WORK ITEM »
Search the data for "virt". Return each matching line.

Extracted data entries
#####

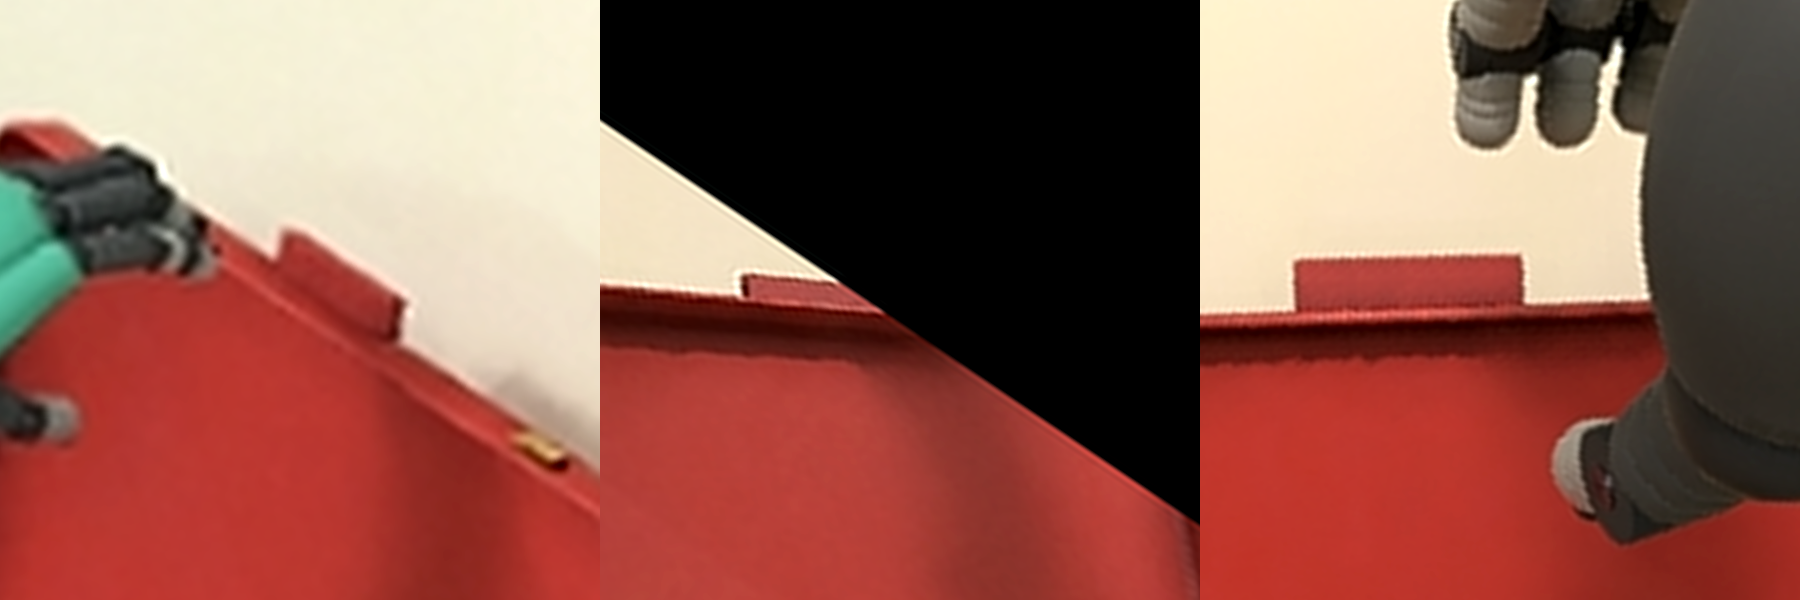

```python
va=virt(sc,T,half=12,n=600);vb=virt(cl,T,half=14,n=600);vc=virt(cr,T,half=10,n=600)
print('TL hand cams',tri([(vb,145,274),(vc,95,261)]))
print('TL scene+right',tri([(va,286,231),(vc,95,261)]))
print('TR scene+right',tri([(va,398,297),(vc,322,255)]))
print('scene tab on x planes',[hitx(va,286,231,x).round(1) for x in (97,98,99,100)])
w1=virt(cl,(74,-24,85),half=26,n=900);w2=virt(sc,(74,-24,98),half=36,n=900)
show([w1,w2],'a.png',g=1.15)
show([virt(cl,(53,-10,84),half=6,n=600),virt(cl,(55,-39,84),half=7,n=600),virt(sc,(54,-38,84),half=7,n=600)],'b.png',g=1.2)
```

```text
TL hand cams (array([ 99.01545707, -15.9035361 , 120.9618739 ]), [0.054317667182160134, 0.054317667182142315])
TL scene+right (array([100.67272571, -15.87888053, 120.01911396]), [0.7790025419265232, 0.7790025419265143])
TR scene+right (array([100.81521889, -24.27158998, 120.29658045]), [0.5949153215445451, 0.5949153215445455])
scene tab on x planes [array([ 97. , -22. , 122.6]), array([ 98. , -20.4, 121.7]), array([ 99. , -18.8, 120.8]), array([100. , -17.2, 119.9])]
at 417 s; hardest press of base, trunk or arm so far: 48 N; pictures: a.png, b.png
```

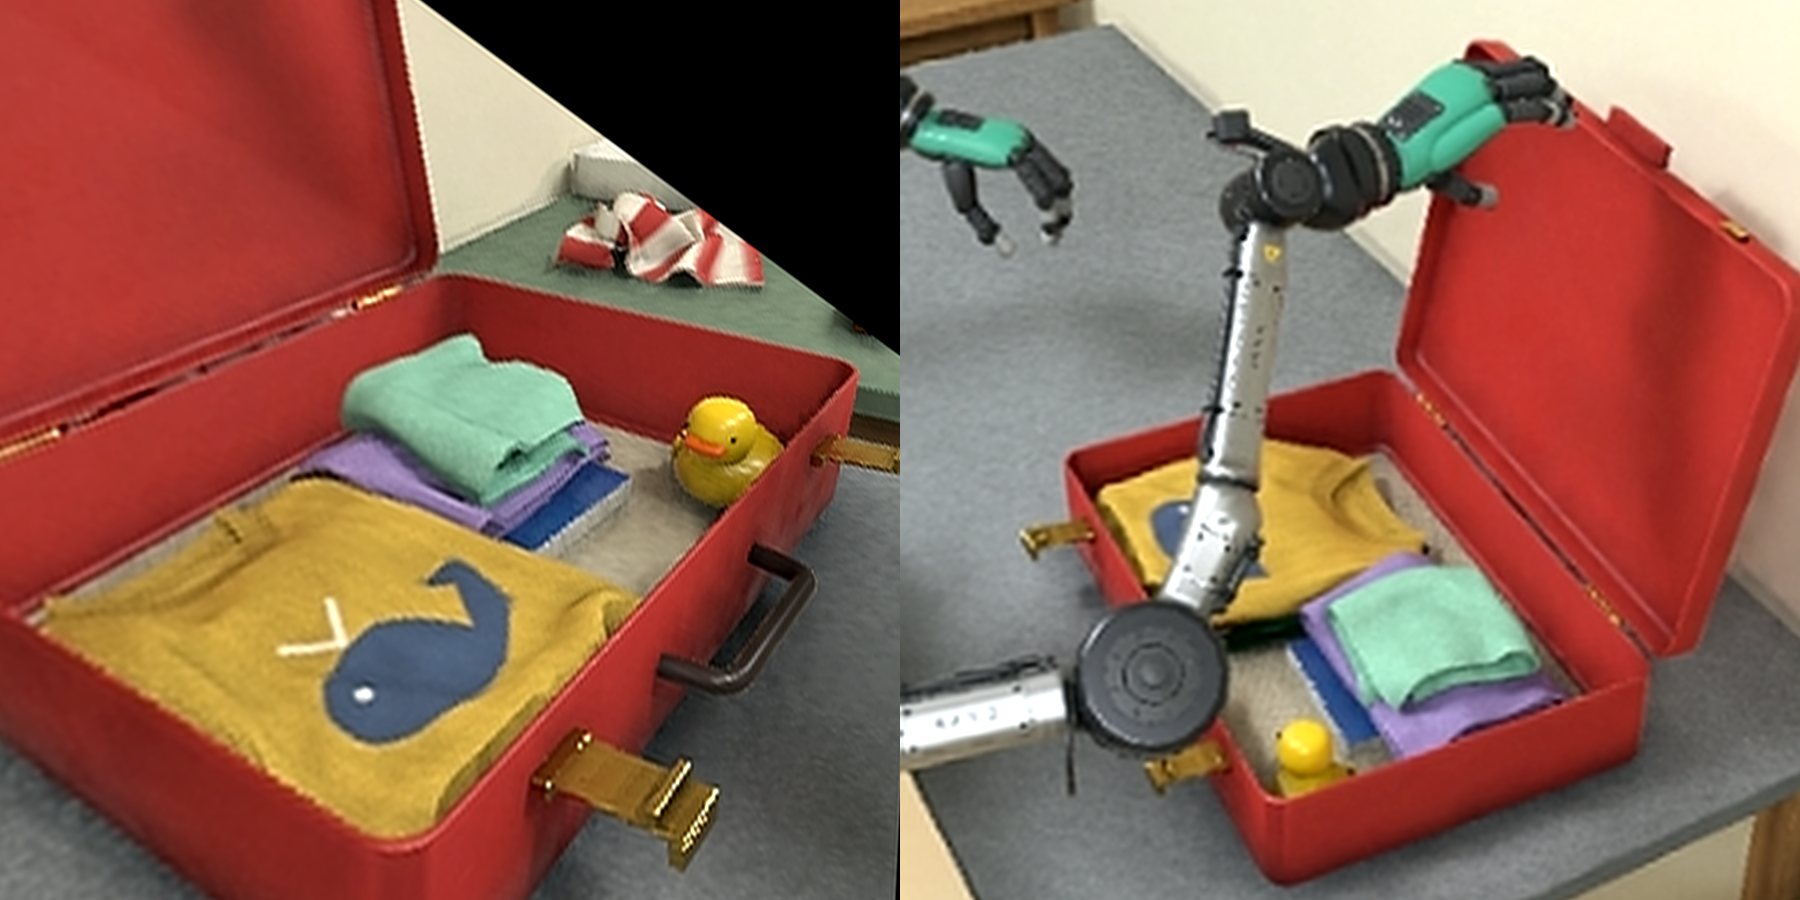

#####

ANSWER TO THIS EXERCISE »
va=virt(sc,T,half=12,n=600);vb=virt(cl,T,half=14,n=600);vc=virt(cr,T,half=10,n=600)
w1=virt(cl,(74,-24,85),half=26,n=900);w2=virt(sc,(74,-24,98),half=36,n=900)
show([virt(cl,(53,-10,84),half=6,n=600),virt(cl,(55,-39,84),half=7,n=600),virt(sc,(54,-38,84),half=7,n=600)],'b.png',g=1.2)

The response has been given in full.